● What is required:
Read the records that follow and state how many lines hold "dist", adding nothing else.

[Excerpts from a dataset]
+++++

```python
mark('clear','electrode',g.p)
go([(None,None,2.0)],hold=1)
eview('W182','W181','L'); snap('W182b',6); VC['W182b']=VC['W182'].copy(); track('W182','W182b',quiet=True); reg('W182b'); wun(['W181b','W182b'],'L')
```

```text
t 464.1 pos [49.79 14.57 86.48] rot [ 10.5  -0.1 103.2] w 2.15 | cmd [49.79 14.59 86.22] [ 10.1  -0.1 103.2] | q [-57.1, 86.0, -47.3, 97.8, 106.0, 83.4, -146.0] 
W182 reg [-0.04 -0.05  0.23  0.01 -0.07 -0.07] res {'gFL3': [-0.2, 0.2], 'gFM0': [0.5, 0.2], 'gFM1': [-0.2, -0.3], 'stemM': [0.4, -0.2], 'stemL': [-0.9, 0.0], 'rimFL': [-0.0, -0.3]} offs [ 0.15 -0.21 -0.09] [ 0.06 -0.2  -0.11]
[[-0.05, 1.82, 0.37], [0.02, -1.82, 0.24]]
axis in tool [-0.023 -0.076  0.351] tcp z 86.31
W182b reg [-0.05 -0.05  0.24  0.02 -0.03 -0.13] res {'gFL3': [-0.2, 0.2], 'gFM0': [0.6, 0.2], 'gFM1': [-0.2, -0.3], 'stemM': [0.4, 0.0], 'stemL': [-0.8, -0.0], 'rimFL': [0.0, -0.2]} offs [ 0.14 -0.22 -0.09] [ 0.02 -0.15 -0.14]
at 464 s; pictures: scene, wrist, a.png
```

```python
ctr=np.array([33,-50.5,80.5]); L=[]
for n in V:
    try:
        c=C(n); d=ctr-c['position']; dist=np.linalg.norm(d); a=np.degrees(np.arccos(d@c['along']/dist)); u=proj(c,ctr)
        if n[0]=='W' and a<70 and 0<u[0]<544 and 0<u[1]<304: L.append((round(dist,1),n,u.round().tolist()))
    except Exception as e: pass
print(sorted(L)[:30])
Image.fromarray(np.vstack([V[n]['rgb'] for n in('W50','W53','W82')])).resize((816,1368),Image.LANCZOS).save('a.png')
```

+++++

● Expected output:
2